This record is a partial extract of the original cable. The full text of the original cable is not available.

UNCLAS SECTION 01 OF 02 LAGOS 000731

SIPDIS


SENSITIVE BUT UNCLASSIFIED


PARIS FOR OECD/IEA
TASHKENT FOR BURKHALTER


E.O. 12958: N/A
TAGS: EPET ENRG EFIN ECON EINV PINS NI
SUBJECT: TFIZ01: BACK IN BUSINESS - CHEVRON NIGERIA
RESUMES LIMITED OPERATIONS IN THE DELTA


REFS: A: Lagos 677
B: Lagos 707


CONTAINS SENSITIVE PROPRIETARY INFORMATION


1. (SBU) Summary: Contrary to recent news reports and
statements by oil executives that companies are not
ready to resume operations in the delta region anytime
soon, Chevron confirmed today that it had been
returning workers to its transfer station and tank farm
at Escravos this week. As of April 4, the company
resumed crude oil production, albeit on a limited
scale. Full operations are not expected before the end
of April, perhaps longer. There is no indication yet
of when Shell will resume operations in the Nigerian
swamp. End Summary.


2. (SBU) Chevron-Texaco spokesperson Andrew Norman told
Econoff that the company has returned workers to its
transfer station and tank farm at Escravos (reftel
677), and as of April 4, has resumed crude oil
production from that facility.

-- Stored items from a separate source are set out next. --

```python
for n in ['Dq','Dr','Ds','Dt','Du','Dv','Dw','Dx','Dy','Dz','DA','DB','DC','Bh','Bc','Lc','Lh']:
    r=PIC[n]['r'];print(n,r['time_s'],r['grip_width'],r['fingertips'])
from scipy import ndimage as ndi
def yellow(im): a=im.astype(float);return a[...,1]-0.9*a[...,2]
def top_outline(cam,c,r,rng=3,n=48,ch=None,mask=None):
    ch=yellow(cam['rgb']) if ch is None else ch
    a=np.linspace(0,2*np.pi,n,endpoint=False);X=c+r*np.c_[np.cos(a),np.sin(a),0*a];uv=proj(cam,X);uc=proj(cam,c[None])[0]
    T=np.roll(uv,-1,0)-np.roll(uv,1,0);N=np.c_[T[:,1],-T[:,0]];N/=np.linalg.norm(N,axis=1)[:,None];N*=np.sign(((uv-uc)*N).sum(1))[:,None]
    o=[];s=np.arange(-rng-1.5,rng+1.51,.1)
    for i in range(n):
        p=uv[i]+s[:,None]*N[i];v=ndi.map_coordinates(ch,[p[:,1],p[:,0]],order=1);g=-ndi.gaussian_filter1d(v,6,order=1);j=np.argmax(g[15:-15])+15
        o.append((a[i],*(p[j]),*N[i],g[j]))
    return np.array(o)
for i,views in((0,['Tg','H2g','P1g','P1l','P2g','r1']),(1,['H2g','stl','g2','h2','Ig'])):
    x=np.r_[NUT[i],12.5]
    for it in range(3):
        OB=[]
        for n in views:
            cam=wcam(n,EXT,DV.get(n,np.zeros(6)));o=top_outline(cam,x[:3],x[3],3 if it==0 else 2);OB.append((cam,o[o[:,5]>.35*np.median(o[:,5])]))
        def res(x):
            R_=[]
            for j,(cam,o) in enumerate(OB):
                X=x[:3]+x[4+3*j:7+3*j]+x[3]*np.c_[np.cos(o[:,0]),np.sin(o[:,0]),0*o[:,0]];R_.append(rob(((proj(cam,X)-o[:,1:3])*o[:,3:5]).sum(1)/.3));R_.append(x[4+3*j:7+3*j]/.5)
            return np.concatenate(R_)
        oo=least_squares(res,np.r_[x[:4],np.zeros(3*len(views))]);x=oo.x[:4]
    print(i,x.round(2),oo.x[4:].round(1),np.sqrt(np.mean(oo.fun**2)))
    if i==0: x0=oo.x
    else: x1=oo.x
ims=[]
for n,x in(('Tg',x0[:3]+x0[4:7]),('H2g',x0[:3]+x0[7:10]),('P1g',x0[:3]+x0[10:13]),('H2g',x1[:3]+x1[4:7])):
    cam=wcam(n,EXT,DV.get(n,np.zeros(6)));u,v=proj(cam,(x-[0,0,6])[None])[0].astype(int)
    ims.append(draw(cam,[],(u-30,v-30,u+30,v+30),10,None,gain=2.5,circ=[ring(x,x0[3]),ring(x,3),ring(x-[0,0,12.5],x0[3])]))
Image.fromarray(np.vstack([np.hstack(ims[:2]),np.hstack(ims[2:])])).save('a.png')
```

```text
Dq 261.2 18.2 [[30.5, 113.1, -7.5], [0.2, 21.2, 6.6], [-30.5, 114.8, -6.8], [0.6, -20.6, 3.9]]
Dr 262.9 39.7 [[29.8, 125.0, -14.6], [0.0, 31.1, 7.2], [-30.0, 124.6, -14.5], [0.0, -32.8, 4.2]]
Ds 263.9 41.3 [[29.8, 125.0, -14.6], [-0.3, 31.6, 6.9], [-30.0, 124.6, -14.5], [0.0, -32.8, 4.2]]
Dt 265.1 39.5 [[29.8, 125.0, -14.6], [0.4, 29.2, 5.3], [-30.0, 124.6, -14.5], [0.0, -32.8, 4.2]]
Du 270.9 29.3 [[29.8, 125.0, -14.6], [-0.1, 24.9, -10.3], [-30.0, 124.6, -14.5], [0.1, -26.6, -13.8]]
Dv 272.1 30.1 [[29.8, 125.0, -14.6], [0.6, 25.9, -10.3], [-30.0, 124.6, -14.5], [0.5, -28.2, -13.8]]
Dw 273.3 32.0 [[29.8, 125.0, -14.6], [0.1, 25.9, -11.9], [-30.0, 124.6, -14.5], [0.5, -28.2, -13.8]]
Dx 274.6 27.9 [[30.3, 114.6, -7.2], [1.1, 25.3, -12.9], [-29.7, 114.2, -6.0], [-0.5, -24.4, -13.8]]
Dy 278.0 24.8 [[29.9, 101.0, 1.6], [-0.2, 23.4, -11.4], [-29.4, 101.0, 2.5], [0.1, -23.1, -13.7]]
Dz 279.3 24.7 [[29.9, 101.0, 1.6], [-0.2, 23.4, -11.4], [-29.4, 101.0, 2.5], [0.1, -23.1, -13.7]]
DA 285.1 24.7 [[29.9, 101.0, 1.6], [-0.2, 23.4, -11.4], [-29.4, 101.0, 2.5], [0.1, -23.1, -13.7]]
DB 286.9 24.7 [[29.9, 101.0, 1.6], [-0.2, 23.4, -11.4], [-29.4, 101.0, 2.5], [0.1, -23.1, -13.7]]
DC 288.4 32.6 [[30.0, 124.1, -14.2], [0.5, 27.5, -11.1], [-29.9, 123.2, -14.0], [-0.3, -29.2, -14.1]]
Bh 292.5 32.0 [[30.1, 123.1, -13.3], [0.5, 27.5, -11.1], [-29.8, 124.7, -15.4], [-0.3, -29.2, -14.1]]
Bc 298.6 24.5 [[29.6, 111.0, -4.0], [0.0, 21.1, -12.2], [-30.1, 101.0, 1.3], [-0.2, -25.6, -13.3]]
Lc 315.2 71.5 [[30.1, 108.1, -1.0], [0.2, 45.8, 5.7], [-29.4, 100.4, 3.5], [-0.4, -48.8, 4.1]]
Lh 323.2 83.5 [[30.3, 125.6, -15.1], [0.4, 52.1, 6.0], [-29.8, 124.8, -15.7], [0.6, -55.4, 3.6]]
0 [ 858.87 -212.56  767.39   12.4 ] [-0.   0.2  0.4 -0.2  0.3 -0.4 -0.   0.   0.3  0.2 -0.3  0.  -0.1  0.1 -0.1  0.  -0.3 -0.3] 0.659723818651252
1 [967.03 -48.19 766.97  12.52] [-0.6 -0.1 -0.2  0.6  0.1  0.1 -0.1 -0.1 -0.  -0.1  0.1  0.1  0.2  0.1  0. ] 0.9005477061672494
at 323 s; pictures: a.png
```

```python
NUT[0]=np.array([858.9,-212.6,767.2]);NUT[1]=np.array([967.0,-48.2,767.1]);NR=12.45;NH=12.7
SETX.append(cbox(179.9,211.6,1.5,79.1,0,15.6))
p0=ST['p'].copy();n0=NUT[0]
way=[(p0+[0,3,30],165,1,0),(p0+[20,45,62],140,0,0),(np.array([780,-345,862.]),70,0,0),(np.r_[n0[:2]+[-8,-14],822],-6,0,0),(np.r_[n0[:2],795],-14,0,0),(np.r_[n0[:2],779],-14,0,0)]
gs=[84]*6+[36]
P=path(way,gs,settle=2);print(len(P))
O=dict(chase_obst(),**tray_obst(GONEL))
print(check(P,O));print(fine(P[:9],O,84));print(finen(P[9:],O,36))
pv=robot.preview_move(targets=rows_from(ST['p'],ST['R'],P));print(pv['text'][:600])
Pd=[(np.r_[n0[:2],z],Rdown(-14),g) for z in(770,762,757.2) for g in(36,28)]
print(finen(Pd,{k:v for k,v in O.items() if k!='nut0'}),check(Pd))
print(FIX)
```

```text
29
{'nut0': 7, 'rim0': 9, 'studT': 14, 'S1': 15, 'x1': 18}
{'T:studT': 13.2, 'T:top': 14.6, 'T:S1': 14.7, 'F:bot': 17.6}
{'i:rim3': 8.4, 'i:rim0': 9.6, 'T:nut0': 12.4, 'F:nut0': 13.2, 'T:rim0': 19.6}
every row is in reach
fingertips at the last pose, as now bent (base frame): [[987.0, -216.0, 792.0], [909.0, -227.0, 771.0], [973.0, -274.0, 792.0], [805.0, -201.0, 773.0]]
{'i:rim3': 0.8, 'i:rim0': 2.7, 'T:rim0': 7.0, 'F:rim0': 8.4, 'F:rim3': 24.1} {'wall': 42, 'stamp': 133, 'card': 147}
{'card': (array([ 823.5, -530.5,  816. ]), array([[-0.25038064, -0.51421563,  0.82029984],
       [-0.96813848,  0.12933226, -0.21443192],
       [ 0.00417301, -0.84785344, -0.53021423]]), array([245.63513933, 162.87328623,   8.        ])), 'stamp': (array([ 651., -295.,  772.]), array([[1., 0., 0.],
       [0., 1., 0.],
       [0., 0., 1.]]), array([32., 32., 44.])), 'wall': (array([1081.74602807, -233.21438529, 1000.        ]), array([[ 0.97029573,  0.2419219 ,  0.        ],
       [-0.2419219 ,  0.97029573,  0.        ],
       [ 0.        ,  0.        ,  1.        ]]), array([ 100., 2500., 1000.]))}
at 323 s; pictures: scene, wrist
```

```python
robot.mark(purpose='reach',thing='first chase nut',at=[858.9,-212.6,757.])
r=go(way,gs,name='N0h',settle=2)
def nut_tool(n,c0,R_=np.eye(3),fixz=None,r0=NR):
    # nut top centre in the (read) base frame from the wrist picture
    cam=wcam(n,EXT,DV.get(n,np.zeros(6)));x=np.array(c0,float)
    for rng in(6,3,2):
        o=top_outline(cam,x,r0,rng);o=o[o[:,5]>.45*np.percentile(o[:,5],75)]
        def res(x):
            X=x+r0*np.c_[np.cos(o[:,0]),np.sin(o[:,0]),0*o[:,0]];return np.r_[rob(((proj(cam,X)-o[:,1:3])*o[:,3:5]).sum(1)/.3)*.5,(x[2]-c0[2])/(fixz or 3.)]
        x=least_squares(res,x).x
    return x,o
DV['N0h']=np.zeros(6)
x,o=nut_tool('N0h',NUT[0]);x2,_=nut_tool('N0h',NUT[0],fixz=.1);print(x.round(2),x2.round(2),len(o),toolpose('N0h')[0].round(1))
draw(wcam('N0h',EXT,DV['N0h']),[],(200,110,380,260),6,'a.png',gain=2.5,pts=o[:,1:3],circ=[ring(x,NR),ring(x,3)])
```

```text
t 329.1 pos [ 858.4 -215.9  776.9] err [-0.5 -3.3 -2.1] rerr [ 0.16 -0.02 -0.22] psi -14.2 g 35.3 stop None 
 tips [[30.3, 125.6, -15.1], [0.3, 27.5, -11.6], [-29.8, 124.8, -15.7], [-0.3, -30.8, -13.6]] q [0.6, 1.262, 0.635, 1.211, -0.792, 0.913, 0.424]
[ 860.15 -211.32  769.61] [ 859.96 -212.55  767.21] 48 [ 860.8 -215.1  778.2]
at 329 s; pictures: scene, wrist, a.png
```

Norman said that the
workers are gradually bringing production online, and
the company expects to reach 310,000 barrels per day
(bpd) of crude oil production by the end of April.
During this time, it will assess when it may be able to
return its output from the Niger River delta region to
the 440,000 bpd level maintained before the outbreak of
violence in the area.


3. (SBU) When pressed, Norman confirmed that the
130,000 bpd difference is accounted for by the fact
that, for the time being, Chevron will not re-staff the
wells and small production facilities the company
maintains in the swamps. The Escravos terminal,
located near the mouth of the Escravos River at the
Gulf of Guinea, is larger, extensively developed and
easier to defend. The company is comfortable that its
employees will be safe there now. A statement released
by the company quotes Jay Pryor, Chevron Nigeria
Limited's managing director, as saying, "We have been
encouraged by the recent calm in the Western Niger
Delta and, after receiving a number of government
assurances on security in the area, we now believe that
current circumstances allow for the safe return of our
workers to Escravos and for us to restart production."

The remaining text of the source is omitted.